Ele passou por mais um cartaz que anunciava a comemoração do Dia das Bruxas da cidade e revirou os olhos em sinal de descrença. Faziam apenas alguns dias que o rapaz estava naquele lugar esquecido pelo resto do mundo e já estava louco para ir embora. Todos ali se mostravam muito supersticiosos e cheios de histórias a respeito de casas mal assombradas e almas que ainda permaneciam neste mundo que Allan se perguntava se eles mesmos eram de outro planeta.

Seu pai o havia mandado em uma missão para reaver uma antiga propriedade da família, mas aquilo estava se provando mais difícil do que ele havia imaginado. Parecia que aquela cidade havia parado no tempo, tanto em costumes quanto na burocracia.
Bem que sua mãe o havia alertado para se cuidar e ficar sempre atento a qualquer coisa estranha que acontecesse, enquanto o pai simplesmente bufava e a repreendia por ser preocupada demais com o filho mais velho.
Ele caminhou pela Rua 7, quase deserta, no bairro central da cidade, chutando pequenas pedras ocasionalmente no caminho. Até que um brilho estranho no chão chamou sua atenção. Ele então se curvou e estendeu a mão para o objeto, descobrindo que, na verdade se tratava de um pequeno espelho ornamentado com rosas feitas de ferro.
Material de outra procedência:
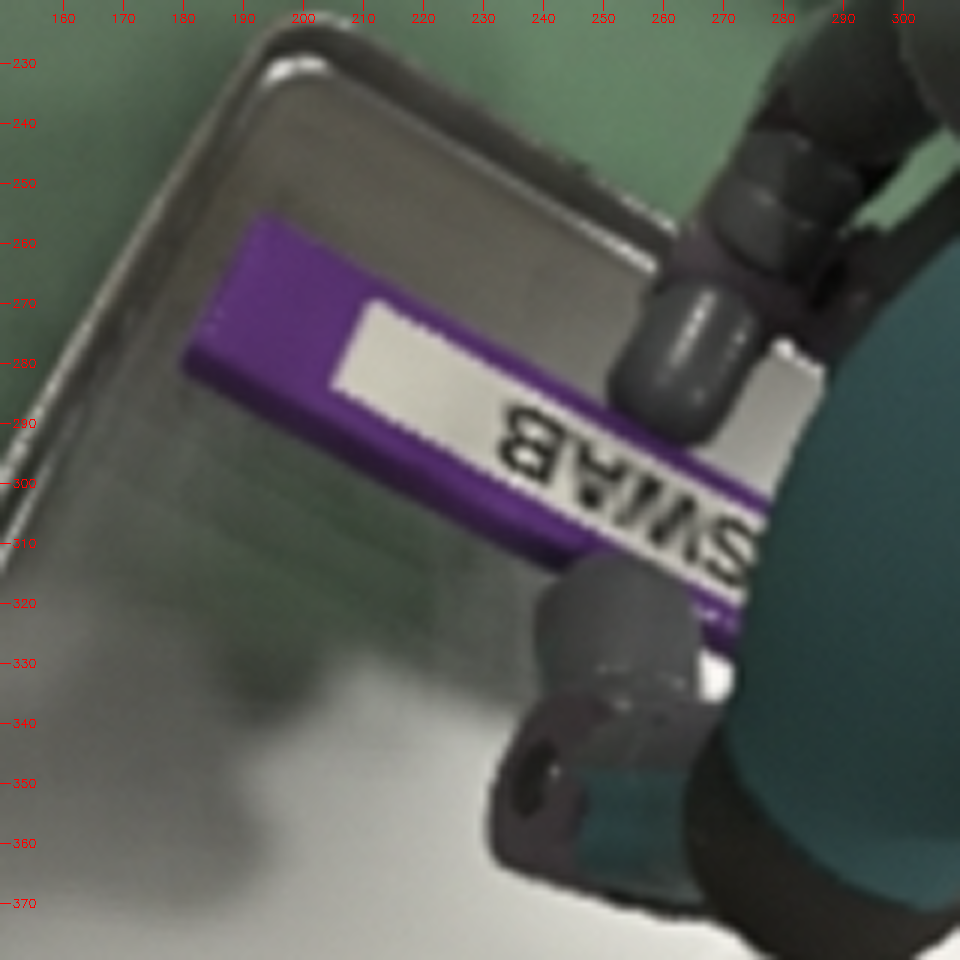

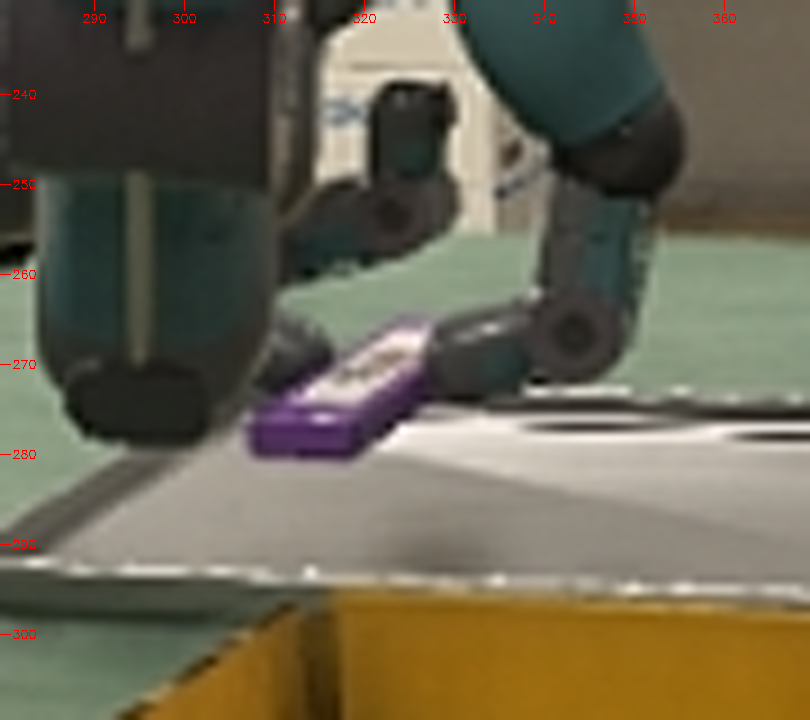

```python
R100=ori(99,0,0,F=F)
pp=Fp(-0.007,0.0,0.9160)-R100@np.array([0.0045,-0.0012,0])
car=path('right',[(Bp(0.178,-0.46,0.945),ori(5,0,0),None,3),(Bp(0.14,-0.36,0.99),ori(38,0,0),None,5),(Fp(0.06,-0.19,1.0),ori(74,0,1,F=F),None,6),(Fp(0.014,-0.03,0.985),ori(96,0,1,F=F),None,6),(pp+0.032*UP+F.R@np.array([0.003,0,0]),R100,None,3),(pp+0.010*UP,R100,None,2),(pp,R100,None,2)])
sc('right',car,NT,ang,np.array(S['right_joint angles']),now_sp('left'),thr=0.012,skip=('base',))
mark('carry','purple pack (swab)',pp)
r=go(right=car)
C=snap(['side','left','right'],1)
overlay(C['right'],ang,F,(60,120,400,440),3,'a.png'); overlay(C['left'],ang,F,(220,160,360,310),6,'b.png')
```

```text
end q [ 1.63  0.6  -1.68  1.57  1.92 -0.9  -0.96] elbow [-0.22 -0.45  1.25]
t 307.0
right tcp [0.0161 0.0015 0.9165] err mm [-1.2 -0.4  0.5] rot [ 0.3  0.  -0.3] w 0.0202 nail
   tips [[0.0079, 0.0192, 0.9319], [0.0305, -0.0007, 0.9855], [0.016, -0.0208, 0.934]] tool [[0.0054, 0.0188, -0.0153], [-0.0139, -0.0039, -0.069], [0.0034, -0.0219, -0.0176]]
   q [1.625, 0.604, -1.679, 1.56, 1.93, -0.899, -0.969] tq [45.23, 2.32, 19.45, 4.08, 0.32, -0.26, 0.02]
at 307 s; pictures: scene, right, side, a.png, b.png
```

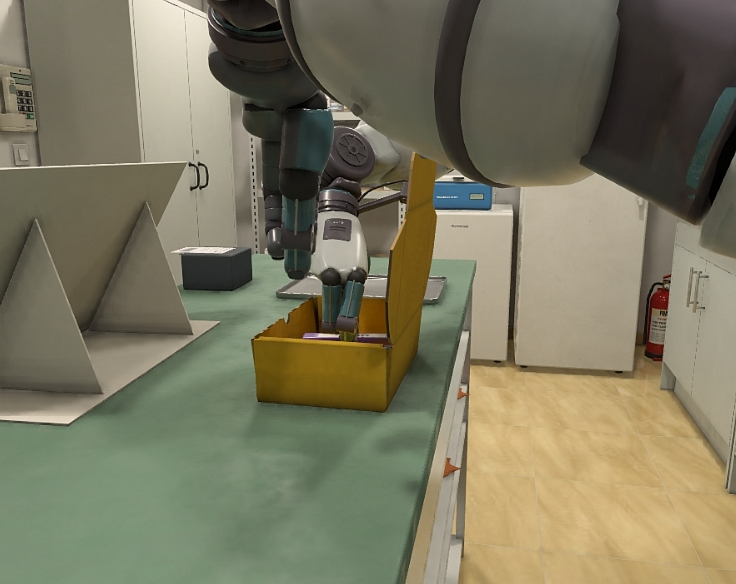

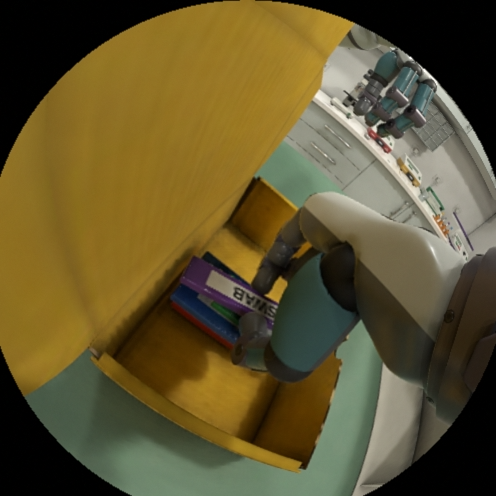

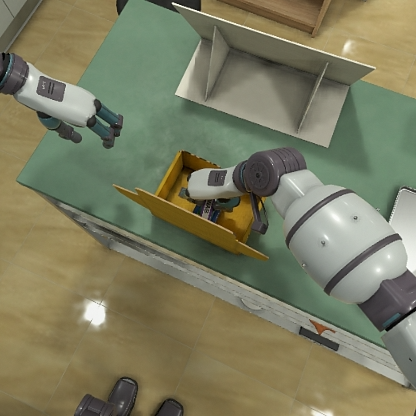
Parecia um objeto antigo e talvez até valioso, então ele o enfiou no bolso para uma inspeção mais detalhada quando chegasse à pensão na qual estava hospedado. Mas assim que ergueu o corpo novamente se sobressaltou com um vulto em sua visão periférica.
Descobriu que estava parado bem em frente ao casarão da família Mendez. O lugar estava claramente abandonado fazia muito tempo, as janelas de madeira pendiam das paredes, balançando com o vento. Além disso, o jardim da frente estava em ruínas, as plantas cresciam irregularmente pelo terreno, quase cobrindo completamente a frente da casa, as paredes estavam sujas e com tinta descascando, os enormes portões de ferro estavam firmemente enrolados por correntes para afastar crianças curiosas, embora a aparência do lugar já o fizesse.
Não entendia porque raios o pai insistira tanto em reaver aquele casarão em ruínas, ao invés de simplesmente tentar vendê-lo a qualquer pobre coitado que fosse burro o bastante para adquiri-lo. O rapaz apertou mais os olhos para ver direito o enorme casarão, pois já era crepúsculo e o sol se punha com rapidez no inverno. Ele apertou mais o casaco em torno de si e recomeçou sua caminhada, deixando a casa triste e solitária para trás, sem nem ao menos perceber o olhar que o seguia.
Na manhã seguinte Allan acordou sobressaltado, com um desconforto estranho no peito. Como um sentimento de que algo está errado, porém sem saber dizer o que exatamente. “Provavelmente” pensou ele “é só a estadia nesta cidade horripilante.” Se levantou da cama e esfregou o rosto com uma das mãos, sentindo o aperto no peito aumentar e os ossos tremerem ligeiramente. Ele estava inquieto, com a sensação de que precisava estar em algum lugar ou encontrar alguém.
Foi então que reparou no pequeno espelho em cima da mesa de cabeceira, refletindo a fraca luz do sol que entrava pela janela. Pegou-o na mão e o analisou novamente, passando os dedos pelo ferro retorcido em toda a sua borda, onde haviam três lindas rosas fundidas à moldura…
Do lado de fora do quarto a dona da pensão passava pelo corredor enfiando algumas correspondências de hóspedes pela fenda que havia em cada porta. Quando chegou no quarto do rapaz, ouviu um som estranho, como se algo pesado tivesse caído no chão. Então uma luz pálida brilhou por debaixo da porta e entre o vão da correspondência.
Ela buscou com as mãos trêmulas o molho de chaves que sempre carregava consigo e em seguida selecionou a chave com o número do quarto do rapaz. Enfiou-a na fechadura e girou-a com agilidade. Porém, quando finalmente entrou no quarto tudo o que encontrou foi um pequeno espelho ornamentado com quatro rosas de ferro fundidas ao redor da moldura, caído no chão.